In general on the sculptures in India, the male and female figures of the temples alternate with other animals such as monkeys, elephants, rhinos, birds, tigers and various other animals. In the medieval period numerous sculptures in the exterior walls of the temples contributed to effective propagate the religious messages to the worshipers.
Female representations prevail in earlier styles, with elegant and well-balanced forms in those figures, whose silhouette undulates gracefully as the tribhanga (triple Flex canonical). Are also well represented themes containing trivial daily events and divine matter.
Later the style varies a bit when the silhouettes lengthen and bodies representation become more sensual and voluptuous, female figures with breasts are emphasized more fillings, thinner waist, wider hips; and the features of the face are stylize and exaggerate, lengthening the tearing of the eyes. These changes occur approximately between the 11th to the 13th, which is added to the boom that acquires the realization of sculptures representing erotic groups.
The presence of these sculptures in the outer walls of the temples in Khajuraho seems to be due to the dominating influence of Kaulakapalika sects whose main objective was to achieve mystical union with the divine. This intention was translated into the realization of sexual intercourse between same sect insiders call mithuna by which groups of lovers are represented in sculptures in different positions suggested by the Kama sutra, but without being grotesque scenes, on the other hand it found fervent hugs, sensual contortions, loving expressions of affection. This is the way in which they believe they can best achieve this communication with the divine.
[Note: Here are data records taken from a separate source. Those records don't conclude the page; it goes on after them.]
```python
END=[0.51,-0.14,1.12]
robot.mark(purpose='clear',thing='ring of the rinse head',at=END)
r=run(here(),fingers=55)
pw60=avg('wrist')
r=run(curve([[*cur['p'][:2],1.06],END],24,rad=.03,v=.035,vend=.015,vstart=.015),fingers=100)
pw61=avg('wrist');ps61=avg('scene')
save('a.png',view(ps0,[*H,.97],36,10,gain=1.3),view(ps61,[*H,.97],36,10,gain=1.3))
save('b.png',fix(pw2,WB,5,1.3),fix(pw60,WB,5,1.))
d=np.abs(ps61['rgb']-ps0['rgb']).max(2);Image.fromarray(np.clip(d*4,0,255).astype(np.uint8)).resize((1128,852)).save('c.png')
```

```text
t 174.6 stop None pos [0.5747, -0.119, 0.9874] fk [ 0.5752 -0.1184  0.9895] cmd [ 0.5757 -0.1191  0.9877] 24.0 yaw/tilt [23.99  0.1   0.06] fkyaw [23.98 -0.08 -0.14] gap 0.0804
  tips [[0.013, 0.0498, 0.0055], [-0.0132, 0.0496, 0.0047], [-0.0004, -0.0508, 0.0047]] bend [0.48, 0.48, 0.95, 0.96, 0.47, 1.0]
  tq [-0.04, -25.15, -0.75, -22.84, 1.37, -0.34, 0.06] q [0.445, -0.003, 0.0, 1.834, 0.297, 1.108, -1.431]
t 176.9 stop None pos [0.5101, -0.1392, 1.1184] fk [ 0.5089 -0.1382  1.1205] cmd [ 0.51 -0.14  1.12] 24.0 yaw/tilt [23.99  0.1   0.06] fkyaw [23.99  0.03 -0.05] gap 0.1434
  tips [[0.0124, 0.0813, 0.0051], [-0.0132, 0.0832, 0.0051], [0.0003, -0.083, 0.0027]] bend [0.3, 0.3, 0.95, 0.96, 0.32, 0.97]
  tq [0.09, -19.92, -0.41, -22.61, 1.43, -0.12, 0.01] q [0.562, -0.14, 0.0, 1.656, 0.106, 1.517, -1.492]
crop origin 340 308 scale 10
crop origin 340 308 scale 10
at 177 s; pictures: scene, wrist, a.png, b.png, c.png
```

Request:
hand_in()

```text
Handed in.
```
The figures and scenes have a great dynamism, realism and attention to detail of anatomical representation and postures that are almost hypnotizing to the viewer. This contrasts with the representation of worship’s images located in the shrines and chapels. In this case a more static, immutable representation of the sculptures can be apreciate as well of the frontality and rigidity of its attitude and gestures.
Buddhist and Jain religious sculpture representation.
As opposed to the sculptures of Hinduism are simple Buddhist and Jain sculptures whose serenity, sobriety, meditative protective and relaxed posture, fulfilled its educational and worship function in correspondence to the teachings of the creators of these religious sects. These sculptures were produced mainly in marble, predominantly straight lines in simple clothing and folds in the figures. Anatomical details are very stylized.
In the run-up to the first centuries and second B.C the figure of Buddha is never represent in his human form in sculpture. Until that time they represent the creator of this religion only by symbols. When they then start represent his figure was developed an extensive iconography in statuary in the teachings and passages about the life of Buddha. They were propagated mainly through sculpture representation, although in paintings and manuscripts as well. The Gupta period was in many ways a golden age of Indian history and culture, were took a big special place the sculpture . It saw an extraordinary florescence of all the arts this period, and the national genius was perhaps never more fully and typically expressed. Sculpture flourished, at Mathura and Sarnath as well as in the northern Deccan and at Ajanta and Ellora.
Unfortunately with the time many valuable sculptures were destroyed due to violent internal clashes and stages in history where the India was subjugated by foreign invaders who disregarded these symbols and culture. The same destruction occurred by the step of time mainly in the outside sculptures.
Sculpture in ancient India; play a fundamental role transmitting their history, culture and philosophical thought. Today is still appreciated by their high technical and artistic value for millions of people visiting every day its monuments.